Même son de cloche chez Kostas, ingénieur lontemps sous-payé et sous-employé en Grèce, qui a décidé de s’établir en France avec femme et enfants, en 2011. Ironiquement, c’est à Paris, loin de la mer et des grands armateurs grecs qu’il a trouvé un poste dans une compagnie de navigation. « La Grèce fait partie de nous, de notre quotidien : nous parlons grec à la maison, les enfants sont bilingues, notre baby-sitter est grecque, nous portons l’alliance à droite et mangeons grec, explique sa femme Katia. Mais lorsque l’on y retourne pour les vacances, on se dit qu’on a dû prendre la grosse tête car on a l’impression d’un grand écart de développement. »
LA GRÈCE DÉVORE SA JEUNESSE
Loïs Labrianidis, professeur en économie et géographie à la faculté de Thessalonique, étudie depuis plusieurs années ce phénomène de fuite des cerveaux (brain drain). « Près de 10 % des diplomés sont désormais à l’étranger. Une chance pour eux, mais un vide pour la Grèce, car ce sont les esprits les plus affûtés et les plus réactifs qui partent », regrette le chercheur.

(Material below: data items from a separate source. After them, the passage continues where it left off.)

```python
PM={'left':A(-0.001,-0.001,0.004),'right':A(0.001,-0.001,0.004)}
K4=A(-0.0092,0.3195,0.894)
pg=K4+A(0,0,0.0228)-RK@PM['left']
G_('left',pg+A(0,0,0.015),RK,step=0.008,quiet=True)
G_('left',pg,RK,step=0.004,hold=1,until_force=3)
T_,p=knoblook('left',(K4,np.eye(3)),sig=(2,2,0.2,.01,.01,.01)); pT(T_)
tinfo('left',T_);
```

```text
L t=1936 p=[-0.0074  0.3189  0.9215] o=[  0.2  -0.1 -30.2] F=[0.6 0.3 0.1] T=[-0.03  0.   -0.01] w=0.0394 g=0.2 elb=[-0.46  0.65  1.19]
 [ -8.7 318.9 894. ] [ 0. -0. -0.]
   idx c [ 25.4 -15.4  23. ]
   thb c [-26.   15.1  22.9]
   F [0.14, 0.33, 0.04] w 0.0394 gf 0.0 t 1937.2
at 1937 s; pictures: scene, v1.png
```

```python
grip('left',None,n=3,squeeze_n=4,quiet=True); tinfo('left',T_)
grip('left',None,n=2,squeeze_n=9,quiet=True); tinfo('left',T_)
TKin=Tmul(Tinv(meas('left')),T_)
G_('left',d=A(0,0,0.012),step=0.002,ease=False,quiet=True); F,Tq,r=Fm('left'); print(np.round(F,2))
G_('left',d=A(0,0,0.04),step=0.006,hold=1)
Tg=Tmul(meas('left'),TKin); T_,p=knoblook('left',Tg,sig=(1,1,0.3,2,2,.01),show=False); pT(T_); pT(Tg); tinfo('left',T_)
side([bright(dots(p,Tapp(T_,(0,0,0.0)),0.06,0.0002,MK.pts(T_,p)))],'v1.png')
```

Au-delà du chômage et d’un environnement économique en récession depuis six ans, ces jeunes fuient aussi des conditions d’emploi qui se sont durcies sous l’effet des réformes exigées par les bailleurs de fond du pays depuis trois ans, en échange des 240 milliards d’euros de prêts accordés au pays pour éviter la faillite. « Les conventions collectives ont été supprimées, la flexibilité augmentée, le temps partiel encouragé et le salaire minimum abaissé à 440 euros bruts pour les moins de 25 ans et 580 pour le reste de la population », déplore Aliki Mouriki, sociologue spécialisé en droit du travail.
Une recherche de la compétitivité par l’ajustement de la variable salaire qui rebute les hauts diplomés. « Après huit ans d’étude, un doctorat obtenu en Angleterre, je devrais me contenter de bosser pour 500 euros ? Pas question », résume Dimitris, jeune ingénieur en électronique, qui a fait le choix de rester à Londres après ses études. Pour Aliki Mouriki, « la Grèce dévore sa jeunesse, alors, qu’elle parte ! C’est une question de survie. Nous avons devant nous une longue période de stagnation économique. Il n’y a pas de liquidités bancaires pour ouvrir des entreprises, pas d’investissements étrangers et encore moins de stabilité politique ».
Si les indicateurs macroéconomiques semblent s’améliorer timidement – retour à la croissance prévu pour 2014 –, l’économie réelle continue de souffrir et il faudra en effet des années pour redonner des perspectives d’emploi aux jeunes Grecs. Qui, pour les plus chanceux d’entre eux, continueront donc de construire leur avenir loin de chez eux.